Counterpoint Winter 2018 • News • Page 6

BRATTLEBORO – A psychiatric survivor who had experienced injury at the hands of police teamed up with advocates in a presentation at a 2018 emergency services symposium focused on mental health and trauma-informed care.

“It is a really hopeful moment to be collaborating in this space,” said Calvin Moen, director of training at Vermont Psychiatric Survivors, as he opened the presentation hosted by Brattleboro Memorial Hospital.

“I want to make peace with everybody,” Crystal Cheney told the group, despite being forcibly dragged off her recliner, where she was sitting quietly, to be taken to the hospital last year.

Cheney stood in front of the group of police, emergency department staff and medical responders in her first public presentation to communicate her personal experiences. She told Counterpoint in a lengthy interview last spring that she wanted to share her story to help others avoid experiencing the same harms.

The audience appeared to range in their reactions from being receptive, to questioning, to hostile.

Near the closing, one emergency department nurse said it was frustrating to hear the speakers because statistics show that nurses are the victims of violence from patients: “That’s the reality of it.”

Moen told the nurse that VPS came “trying to have a conversation” to address violence and it was hard to hear a reaction from medical personnel that turned the conversation into a statement that “we also get harmed.”

“Try to be compassionate,” Cheney said to the nurse.

Cheney and the VPS staff, which also included peer advocate Conor Cash, urged emergency responders to “assume that most people have experienced some trauma” and use that awareness when assessing a situation.

“If somebody’s behavior doesn’t make sense to you, it makes sense to them,” Moen said. He noted that if there is violence from a patient it is usually “self-defense to a perceived threat.”

Identifying what can be done differently means trying to see what went into creating that perceived threat that caused the reaction, he said.

One emergency room nurse asked, “What else can we be doing? We provide food and safety [sometimes for] three, four, five days. We really try. I don’t know what more we can do.”

Cheney said the most important thing was “listening to the person.”

“Call my doctor. Believe me,” she said.

Moen agreed. Although there is a perception that people in active stress don’t have an ability to express themselves, that isn’t true, he said.

He told the first responders that the power imbalance reinforces the feeling of powerlessness that trauma has created. A police intervention creates the same loss of bodily autonomy and, thus, retraumatization.

A member of the audience asked how it was possible to take a person’s history into account when “you have limited information … you have to make split-second decisions.

“How can these responders do things differently?”

“Treat them the way you want for your loved one,” Cheney said.

A police dispatcher later added an example of the challenge of interpreting behavior in that moment of time, when first responders have to decide, “Is it non-communicative or is it non-compliance?” if a person is not following directions.

Cash said that people in stress need space and validation of the situation, regardless of whether there is an intervention of some type. In some situations, validation may mean saying, “This sucks; I’m sorry.”

Another officer said that advocates needed to know more about “how we do what we do and why we do what we do” before making assumptions, suggesting there was “stigma in reverse” against the police.

People are “taken for medical care without their consent” in other situations, he said, giving the example of a person with a stroke. “Some protocols we can’t change.”

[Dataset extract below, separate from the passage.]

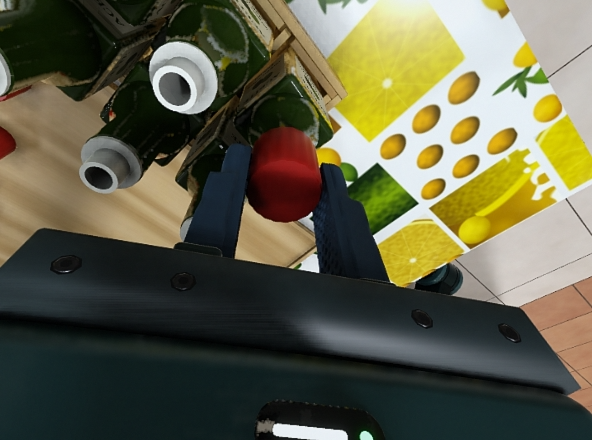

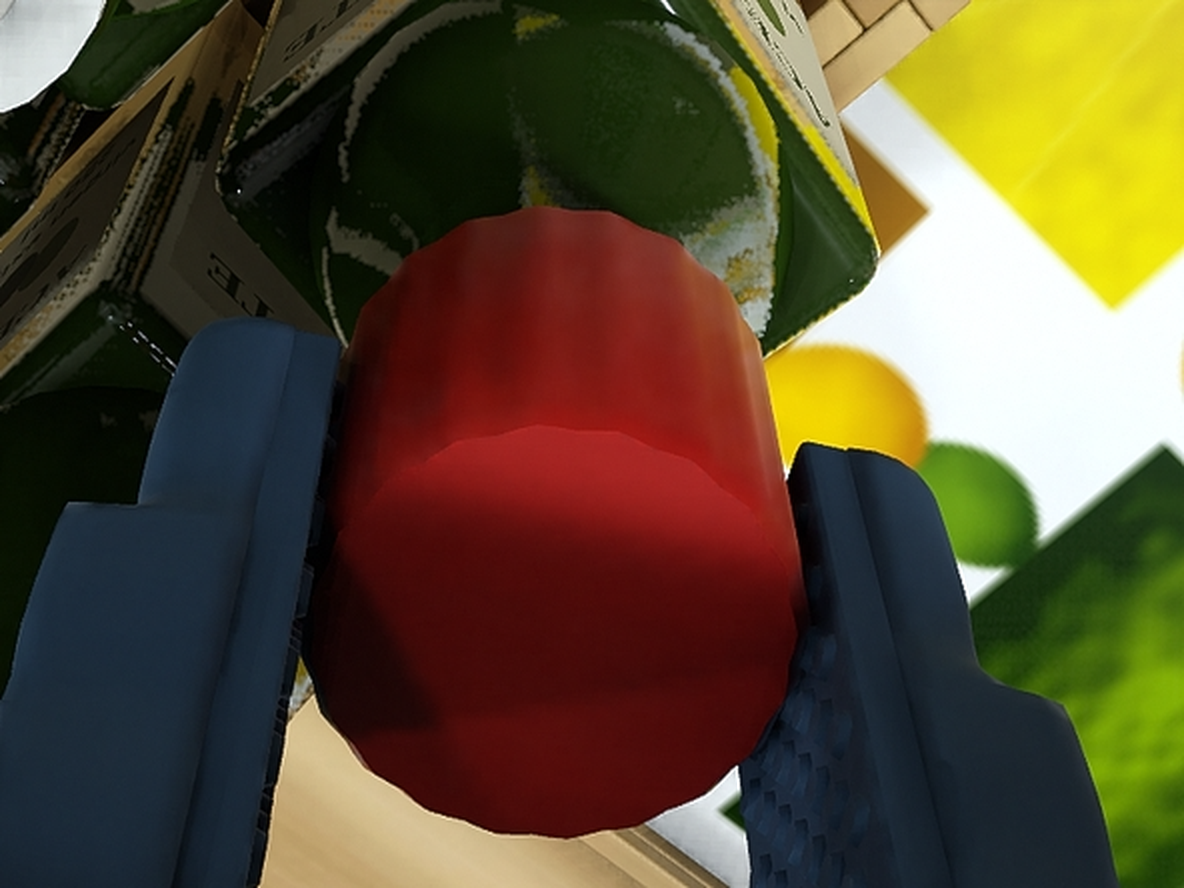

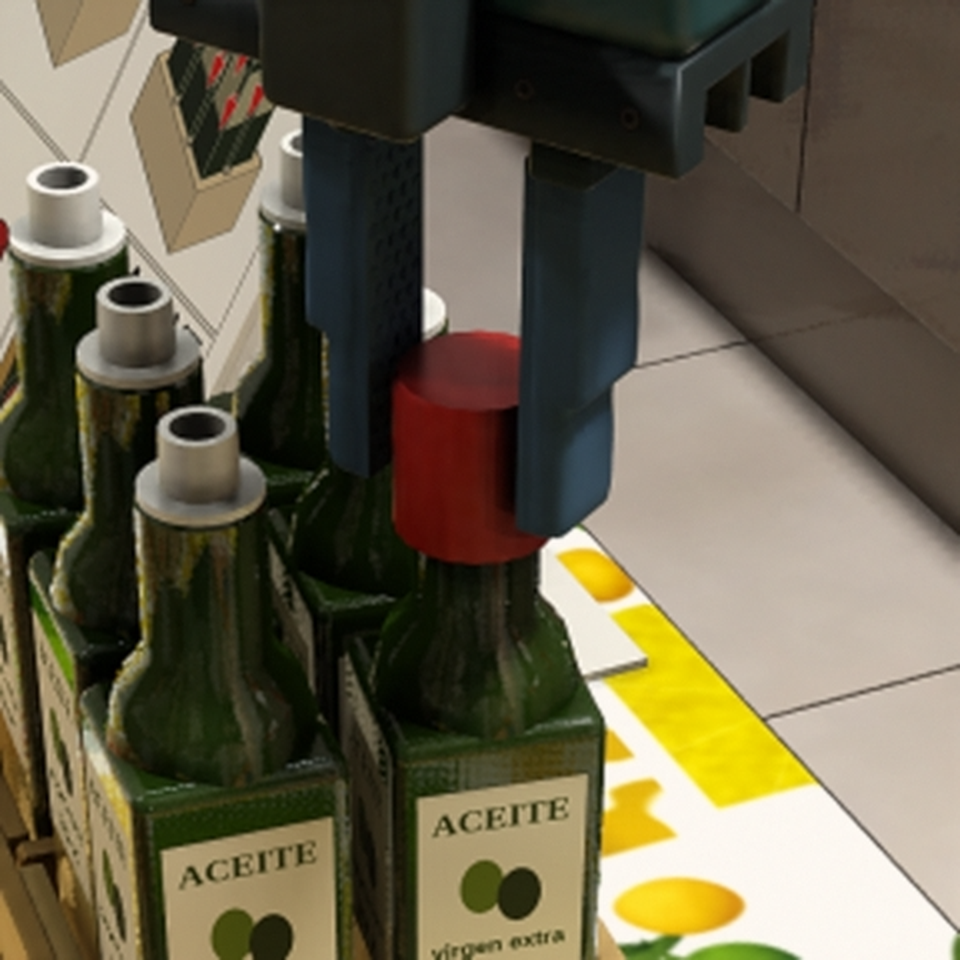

He suggested meeting with the heads of emergency responder services to exchange “information that can go both ways.”

Moen said the presentation “is the beginning, not the end” of a dialogue. “We could take it so much further,” he agreed.

During an earlier part of the symposium, the emergency response staff heard from Matthew Dove, a psychiatric nurse in a recently created position at the hospital’s emergency room.

“When you escalate, someone else will escalate,” he told them.

Regardless of what is causing a confrontation, “maybe everybody needs that pause” to assess the situation. “Your role is to keep everyone safe.”

Both in the discussion with Dove and later with the VPS presenters, Brattleboro Police Capt. Mark Carignan raised the challenges and complexities that he said police face in the moment of an emergency.

“The behavior that manifests itself” can appear the same whether it is a mental health crisis or a criminal activity, he said.

“How do you train … a 23-year-old in the police academy” about making that distinction regarding “in-the-moment force” if the person “needs to be arrested?” he asked.

An officer has to think, “For this person, if I give them a little more time” it could make a positive difference, but if it is a person engaged in criminal activity, that pause could increase the danger, Carignan said.

“It is a conversation we are always having,” he said.